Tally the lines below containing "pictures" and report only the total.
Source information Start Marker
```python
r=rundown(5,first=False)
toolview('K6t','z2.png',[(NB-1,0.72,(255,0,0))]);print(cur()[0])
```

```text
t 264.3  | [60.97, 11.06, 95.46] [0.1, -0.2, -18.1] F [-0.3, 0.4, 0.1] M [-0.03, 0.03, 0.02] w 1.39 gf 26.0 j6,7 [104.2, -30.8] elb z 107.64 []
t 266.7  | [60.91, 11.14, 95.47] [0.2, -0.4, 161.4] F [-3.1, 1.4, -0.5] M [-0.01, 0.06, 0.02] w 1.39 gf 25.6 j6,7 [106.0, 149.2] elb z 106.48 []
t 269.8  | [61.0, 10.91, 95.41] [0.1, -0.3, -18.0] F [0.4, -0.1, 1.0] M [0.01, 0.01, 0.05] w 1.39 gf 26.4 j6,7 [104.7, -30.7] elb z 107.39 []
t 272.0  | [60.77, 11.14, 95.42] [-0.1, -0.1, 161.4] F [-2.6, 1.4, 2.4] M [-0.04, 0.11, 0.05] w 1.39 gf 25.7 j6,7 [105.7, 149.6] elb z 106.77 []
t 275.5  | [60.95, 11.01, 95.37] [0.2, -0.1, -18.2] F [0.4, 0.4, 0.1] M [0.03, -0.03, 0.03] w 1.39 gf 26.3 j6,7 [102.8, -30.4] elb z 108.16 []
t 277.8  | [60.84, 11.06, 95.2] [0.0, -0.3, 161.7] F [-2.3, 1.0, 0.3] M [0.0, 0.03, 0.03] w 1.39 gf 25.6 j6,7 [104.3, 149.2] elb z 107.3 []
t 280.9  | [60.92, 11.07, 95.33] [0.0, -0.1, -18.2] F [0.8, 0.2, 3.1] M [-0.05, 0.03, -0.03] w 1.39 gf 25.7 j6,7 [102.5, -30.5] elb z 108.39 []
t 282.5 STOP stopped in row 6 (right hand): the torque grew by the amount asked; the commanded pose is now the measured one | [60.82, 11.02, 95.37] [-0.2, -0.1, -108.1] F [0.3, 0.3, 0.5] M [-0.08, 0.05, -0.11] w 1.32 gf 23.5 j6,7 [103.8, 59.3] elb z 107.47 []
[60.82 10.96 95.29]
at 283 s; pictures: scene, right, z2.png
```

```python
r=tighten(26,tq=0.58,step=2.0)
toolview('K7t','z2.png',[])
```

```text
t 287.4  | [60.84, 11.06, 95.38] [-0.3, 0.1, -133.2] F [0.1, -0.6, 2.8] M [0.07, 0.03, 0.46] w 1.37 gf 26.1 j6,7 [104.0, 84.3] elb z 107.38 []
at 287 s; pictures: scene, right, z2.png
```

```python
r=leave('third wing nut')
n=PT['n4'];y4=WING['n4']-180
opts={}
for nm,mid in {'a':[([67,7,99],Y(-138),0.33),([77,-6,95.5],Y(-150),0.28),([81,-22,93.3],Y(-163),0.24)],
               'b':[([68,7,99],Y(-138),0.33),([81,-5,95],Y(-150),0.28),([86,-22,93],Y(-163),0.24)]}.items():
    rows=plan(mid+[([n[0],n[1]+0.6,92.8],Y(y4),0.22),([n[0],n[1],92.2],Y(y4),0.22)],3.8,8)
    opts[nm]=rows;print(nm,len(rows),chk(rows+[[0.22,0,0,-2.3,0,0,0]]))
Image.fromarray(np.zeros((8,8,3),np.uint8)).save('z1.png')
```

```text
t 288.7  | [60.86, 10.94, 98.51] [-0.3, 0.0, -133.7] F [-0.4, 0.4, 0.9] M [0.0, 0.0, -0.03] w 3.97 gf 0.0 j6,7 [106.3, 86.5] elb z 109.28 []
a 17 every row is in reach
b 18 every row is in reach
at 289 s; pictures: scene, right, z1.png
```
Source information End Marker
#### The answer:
3